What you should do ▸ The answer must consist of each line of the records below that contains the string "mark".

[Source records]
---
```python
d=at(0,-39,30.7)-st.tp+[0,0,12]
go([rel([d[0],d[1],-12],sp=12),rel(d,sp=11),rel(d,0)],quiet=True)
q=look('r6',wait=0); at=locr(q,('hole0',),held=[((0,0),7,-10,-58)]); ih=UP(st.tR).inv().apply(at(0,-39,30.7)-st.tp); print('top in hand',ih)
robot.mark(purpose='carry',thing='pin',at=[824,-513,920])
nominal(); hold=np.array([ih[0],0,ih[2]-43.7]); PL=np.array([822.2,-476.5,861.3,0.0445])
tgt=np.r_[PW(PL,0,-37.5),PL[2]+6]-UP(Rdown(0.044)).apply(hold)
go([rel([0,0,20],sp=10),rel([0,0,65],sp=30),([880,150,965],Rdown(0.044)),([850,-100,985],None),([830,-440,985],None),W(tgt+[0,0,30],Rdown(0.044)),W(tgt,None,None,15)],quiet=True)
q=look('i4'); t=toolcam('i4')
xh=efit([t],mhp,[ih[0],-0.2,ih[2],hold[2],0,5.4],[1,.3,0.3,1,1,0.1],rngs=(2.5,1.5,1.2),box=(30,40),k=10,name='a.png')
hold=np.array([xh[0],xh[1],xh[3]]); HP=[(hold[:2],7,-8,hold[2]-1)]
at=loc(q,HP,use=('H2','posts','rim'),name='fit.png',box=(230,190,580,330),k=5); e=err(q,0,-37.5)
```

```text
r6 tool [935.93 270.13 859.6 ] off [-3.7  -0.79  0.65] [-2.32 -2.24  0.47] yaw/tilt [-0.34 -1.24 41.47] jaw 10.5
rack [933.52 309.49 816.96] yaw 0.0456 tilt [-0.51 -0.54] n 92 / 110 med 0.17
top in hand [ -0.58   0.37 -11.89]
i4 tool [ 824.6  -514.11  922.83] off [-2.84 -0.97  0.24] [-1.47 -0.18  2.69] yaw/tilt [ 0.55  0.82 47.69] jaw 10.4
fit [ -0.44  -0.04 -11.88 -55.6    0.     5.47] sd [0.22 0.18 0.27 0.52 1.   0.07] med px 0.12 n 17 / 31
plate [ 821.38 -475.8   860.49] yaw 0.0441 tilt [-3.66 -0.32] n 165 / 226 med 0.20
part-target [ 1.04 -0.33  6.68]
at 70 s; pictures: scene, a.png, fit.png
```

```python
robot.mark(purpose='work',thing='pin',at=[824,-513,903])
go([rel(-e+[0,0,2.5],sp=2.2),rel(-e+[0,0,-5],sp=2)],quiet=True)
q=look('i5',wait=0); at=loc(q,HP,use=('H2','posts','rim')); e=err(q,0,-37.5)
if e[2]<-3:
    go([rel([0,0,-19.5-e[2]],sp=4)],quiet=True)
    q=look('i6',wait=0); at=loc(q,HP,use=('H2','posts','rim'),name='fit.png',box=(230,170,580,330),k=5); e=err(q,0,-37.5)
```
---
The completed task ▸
robot.mark(purpose='carry',thing='pin',at=[824,-513,920])
robot.mark(purpose='work',thing='pin',at=[824,-513,903])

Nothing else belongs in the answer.